Y aunque disfrazada de gloriosa defensa de la soberanía, el gobierno federal mexicano capituló ante el extranjero. A partir de ahora, nuestra política hacia los migrantes centroamericanos se convierte en ese deseado muro que reduzca los flujos, que son y seguirán siendo sin embargo incontenibles, apenas pudiendo acotarse a niveles que eventualmente sean aceptables para quien impone las reglas de juego, quien siempre podrá regresar a las presiones y chantajes. Desviaremos así a la nueva Guardia Nacional de sus funciones originales, para dedicarla a servir como una especie de patrulla fronteriza al servicio de la nación vecina.

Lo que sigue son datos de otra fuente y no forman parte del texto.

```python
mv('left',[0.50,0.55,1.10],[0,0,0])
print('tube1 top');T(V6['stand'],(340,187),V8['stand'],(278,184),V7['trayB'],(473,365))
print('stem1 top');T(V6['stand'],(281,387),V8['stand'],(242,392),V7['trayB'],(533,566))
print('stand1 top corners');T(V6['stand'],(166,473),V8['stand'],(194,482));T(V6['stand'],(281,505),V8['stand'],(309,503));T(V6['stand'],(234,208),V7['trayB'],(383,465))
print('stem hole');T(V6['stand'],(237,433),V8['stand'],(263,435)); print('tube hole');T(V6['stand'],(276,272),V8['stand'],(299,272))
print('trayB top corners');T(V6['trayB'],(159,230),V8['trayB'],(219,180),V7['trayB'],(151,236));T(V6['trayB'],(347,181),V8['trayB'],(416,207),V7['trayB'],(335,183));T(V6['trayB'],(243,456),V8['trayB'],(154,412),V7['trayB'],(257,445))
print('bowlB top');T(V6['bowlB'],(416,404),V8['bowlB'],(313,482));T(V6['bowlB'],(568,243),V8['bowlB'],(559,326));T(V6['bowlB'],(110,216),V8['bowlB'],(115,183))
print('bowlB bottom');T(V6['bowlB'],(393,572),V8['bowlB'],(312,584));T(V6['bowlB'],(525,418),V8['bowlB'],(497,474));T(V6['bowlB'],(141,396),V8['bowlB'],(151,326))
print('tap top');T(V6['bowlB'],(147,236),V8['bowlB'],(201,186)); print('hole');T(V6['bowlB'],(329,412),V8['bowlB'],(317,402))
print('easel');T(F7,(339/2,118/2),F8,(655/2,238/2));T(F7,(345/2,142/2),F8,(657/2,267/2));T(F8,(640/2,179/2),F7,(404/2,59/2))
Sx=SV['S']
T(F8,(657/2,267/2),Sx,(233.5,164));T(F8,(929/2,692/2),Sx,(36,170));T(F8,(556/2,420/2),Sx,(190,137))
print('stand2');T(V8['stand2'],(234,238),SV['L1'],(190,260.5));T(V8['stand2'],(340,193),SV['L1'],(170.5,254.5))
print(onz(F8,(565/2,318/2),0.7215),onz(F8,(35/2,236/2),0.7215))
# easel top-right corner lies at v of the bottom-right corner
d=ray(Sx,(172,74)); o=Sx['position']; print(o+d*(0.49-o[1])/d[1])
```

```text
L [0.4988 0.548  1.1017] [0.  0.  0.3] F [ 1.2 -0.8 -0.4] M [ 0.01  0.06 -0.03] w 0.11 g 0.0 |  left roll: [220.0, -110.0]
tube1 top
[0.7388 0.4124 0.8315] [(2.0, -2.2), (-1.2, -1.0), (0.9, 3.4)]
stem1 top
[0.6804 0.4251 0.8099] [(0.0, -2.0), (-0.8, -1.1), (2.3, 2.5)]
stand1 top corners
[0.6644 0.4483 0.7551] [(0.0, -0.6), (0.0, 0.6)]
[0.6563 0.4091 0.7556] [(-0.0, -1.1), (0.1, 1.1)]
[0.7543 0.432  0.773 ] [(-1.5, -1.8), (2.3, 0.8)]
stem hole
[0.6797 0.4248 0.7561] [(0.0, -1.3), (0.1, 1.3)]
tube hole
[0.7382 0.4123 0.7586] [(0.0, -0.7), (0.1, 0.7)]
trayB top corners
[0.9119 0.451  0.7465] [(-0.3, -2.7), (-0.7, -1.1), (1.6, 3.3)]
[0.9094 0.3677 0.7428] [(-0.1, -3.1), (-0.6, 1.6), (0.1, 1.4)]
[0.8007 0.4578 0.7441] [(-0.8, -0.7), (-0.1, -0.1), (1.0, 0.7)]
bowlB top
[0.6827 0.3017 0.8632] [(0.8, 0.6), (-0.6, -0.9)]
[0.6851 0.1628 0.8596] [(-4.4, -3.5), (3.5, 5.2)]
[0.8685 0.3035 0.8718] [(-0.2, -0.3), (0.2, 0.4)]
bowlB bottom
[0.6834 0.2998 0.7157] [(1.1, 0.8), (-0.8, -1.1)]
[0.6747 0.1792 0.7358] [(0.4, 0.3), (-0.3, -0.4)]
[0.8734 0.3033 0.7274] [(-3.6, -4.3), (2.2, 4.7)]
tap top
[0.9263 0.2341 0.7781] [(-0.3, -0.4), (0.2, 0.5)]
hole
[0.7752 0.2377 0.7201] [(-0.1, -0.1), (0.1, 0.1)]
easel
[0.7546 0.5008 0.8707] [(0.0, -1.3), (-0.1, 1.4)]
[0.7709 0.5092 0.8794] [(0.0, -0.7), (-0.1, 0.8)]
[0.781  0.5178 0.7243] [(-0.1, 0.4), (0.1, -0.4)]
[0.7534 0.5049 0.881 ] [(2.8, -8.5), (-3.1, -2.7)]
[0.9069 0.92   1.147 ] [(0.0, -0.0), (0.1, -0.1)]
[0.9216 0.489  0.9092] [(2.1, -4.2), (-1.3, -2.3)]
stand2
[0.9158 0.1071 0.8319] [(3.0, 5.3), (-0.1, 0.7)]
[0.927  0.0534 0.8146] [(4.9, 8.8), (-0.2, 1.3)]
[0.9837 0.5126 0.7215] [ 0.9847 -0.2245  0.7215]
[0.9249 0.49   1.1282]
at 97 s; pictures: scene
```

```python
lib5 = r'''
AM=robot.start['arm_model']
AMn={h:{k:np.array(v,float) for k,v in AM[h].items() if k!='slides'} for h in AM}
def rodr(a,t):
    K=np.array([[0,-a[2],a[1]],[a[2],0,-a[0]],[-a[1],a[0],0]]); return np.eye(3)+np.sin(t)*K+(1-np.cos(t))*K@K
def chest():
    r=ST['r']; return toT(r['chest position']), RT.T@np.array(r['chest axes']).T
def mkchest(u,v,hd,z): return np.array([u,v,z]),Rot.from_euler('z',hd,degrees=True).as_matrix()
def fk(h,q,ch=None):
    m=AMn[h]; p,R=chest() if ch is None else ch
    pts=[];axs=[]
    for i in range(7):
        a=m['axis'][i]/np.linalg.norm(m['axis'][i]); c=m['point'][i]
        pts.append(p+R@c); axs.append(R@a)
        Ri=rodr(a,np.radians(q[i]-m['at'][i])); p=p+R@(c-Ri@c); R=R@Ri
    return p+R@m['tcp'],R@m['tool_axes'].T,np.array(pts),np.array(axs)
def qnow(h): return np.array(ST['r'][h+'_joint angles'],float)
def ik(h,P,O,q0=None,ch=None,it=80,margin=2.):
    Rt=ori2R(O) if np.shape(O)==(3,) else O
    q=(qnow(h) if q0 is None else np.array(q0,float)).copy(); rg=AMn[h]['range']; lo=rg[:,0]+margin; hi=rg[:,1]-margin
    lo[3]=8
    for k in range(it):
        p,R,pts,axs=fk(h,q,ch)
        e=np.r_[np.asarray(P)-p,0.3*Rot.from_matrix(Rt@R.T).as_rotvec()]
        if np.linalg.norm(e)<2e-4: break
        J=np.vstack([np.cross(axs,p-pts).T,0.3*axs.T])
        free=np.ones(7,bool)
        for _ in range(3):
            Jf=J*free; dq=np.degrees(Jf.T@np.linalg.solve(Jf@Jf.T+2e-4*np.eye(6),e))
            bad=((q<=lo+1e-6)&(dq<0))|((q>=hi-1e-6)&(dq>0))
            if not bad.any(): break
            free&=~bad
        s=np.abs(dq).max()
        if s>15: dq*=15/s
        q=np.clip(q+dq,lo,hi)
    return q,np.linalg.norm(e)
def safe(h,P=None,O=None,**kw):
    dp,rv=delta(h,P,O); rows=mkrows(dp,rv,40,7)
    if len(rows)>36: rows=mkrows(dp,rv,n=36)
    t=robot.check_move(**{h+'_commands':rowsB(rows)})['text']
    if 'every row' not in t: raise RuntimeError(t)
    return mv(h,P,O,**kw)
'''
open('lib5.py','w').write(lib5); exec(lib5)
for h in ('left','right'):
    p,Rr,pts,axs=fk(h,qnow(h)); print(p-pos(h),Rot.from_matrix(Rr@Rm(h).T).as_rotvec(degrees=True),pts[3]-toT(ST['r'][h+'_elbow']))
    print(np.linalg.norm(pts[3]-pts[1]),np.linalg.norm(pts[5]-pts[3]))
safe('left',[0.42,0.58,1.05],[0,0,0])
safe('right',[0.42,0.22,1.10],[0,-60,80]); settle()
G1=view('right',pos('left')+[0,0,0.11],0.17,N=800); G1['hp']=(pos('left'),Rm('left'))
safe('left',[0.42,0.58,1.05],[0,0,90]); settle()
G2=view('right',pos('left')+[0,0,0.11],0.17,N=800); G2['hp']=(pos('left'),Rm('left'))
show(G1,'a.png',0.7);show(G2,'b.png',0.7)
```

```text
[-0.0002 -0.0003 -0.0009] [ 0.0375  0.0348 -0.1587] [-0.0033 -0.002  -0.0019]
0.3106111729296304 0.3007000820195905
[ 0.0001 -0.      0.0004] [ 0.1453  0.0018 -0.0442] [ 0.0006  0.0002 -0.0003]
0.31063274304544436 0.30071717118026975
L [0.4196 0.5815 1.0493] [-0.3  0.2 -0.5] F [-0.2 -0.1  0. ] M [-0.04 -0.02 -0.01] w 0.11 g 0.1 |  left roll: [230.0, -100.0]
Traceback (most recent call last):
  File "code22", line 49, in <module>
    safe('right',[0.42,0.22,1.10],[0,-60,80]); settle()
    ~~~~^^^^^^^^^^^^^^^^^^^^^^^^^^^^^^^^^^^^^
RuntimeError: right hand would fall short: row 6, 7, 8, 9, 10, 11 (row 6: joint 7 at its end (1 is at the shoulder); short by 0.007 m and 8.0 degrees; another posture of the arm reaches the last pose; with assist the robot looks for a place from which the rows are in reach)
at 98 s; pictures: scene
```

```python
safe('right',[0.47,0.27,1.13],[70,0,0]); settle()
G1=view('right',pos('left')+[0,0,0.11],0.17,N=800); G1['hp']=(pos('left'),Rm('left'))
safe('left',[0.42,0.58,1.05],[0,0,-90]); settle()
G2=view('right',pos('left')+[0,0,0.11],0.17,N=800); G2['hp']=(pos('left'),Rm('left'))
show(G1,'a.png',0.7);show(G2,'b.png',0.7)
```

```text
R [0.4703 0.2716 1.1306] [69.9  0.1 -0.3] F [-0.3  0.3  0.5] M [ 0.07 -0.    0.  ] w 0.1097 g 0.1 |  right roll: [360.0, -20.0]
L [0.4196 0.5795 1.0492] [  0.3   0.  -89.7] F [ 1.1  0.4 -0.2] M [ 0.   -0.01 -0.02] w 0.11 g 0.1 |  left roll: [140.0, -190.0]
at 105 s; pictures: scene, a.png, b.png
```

Pero existe un segundo componente, que se agravará al paso del tiempo: México se convierte en el espacio de retención de la población solicitante de asilo en Estados Unidos, en lo que los jueces deciden su situación. Ahora tendremos que quedárnoslos, atenderlos, darles empleo, vivienda, educación y alimentación por un tiempo indefinido. Ello, en detrimento de los recursos disponibles para los nuestros; ello, afectando la estructura demográfica de múltiples localidades. ¿No hubiera sido mejor aceptar el reto de enfrentar un aumento de tarifas arancelarias, sumando fuerzas entonces con otros afectados por esa medida, para defender nuestra soberanía?